In spogliatoio tutti con il telefono in mano. “La cosa imbarazzante è quando tu finisci l’allenamento, entri nello spogliatoio e tutti sono con il telefonino in mano. Non ci sono dieci minuti, un quarto d’ora in cui cerchi di analizzare, non so, la partita che hai perso, la situazione che non hai capito, tutto finisce lì. Magari sono molto più seri e professionisti rispetto a noi, ma hanno una concezione diversa del lavoro che deve essere accettata. È così, oggi“, aggiunge l’ex CT.

La decisione di smettere

Il momento di dire basta è apparso forte e chiaro. “L’ho capito la domenica mattina, la sera avremmo incontrato il Milan. – racconta PrandelliLa settimana prima avevamo giocato e vinto a Benevento. Dopo la partita ho detto ‘Sono stanco, sono vuoto’, pensavo fosse una situazione passeggera. Ma in settimana non era cambiato nulla, tutte le volte che arrivavo agli allenamenti avevo questo senso di disagio. La società mi è stata vicino, i collaboratori anche. Ero io che stavo male, nel profondo.

La domenica mattina abbiamo fatto come sempre un allenamento pre-gara. Al mattino, in palestra, c’è stata una situazione, nulla di che, una carenza di concentrazione. Di solito agivo in un certo modo e la superavo. Quel giorno ho fatto due passi e ho sentito ancora quel disagio, sempre più forte. Mi sono riseduto e ho detto basta, è la mia ultima partita in panchina“.
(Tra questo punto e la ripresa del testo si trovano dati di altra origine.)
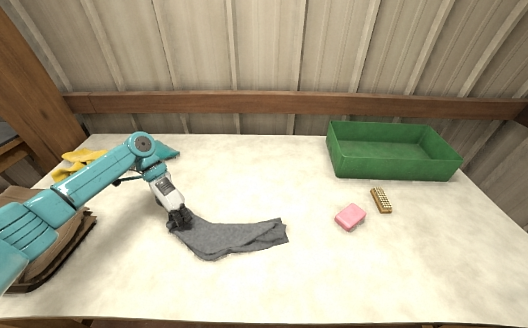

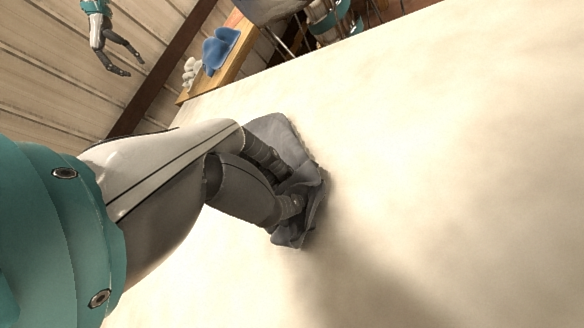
Eppure qualcosa del calcio ancora gli manca. “Da giocatore mi manca l’allegria del gioco, il divertimento di andare al campo, fare le partite e sfidare gli altri, senza nessun tipo di responsabilità se non quella di far parte di un gruppo. – ammette – Come allenatore mi mancano certi momenti in cui avverti che i giocatori ti ascoltano, ti seguono, stanno diventando una comunità, allegra e coesa. In quei momenti mi sentivo in pace con me stesso, mi sentivo molto felice di fare quel lavoro“.

La morte della moglie

Molto sentito il passaggio sulla scomparsa dell’amata moglie Manuela, uno di quei momenti in cui ha privilegiato la vita rispetto al pallone.
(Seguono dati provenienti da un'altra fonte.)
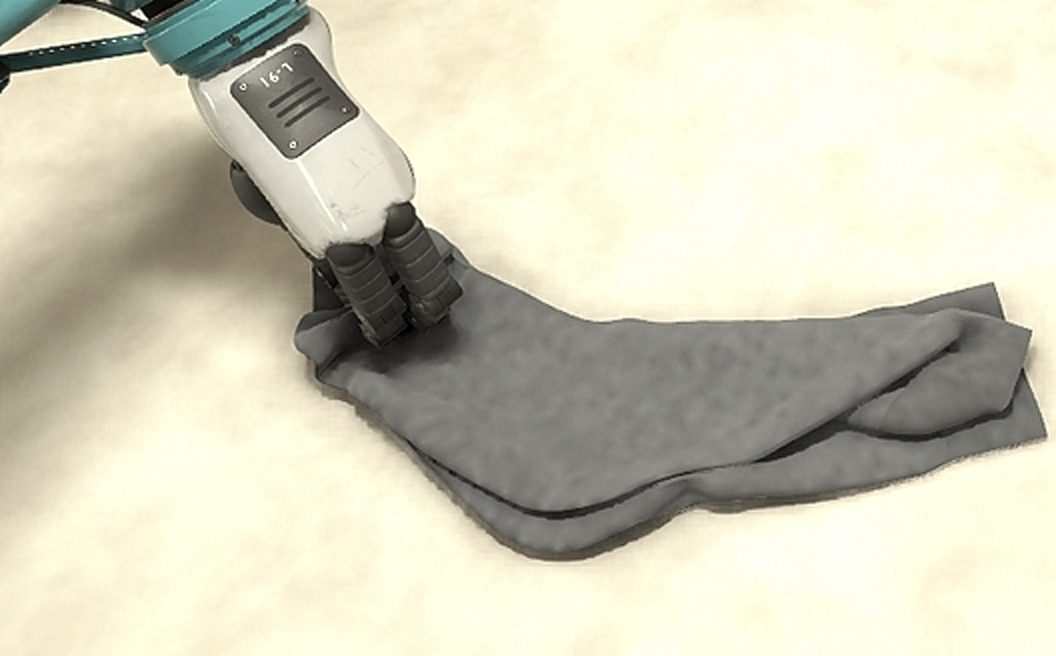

Mi sono sentito un privilegiato perché ho potuto scegliere. Tante persone hanno vissuto il mio stesso dramma e non avevano la stessa possibilità, dovevano continuare a lavorare dalla mattina alla sera. Avevamo fatto un patto, con Manuela: se avesse dovuto fare altre cure, più invasive, non l’avrei lasciata da sola. Ho fatto una cosa normale, ma forse oggi la normalità è un’eccezione“, conclude.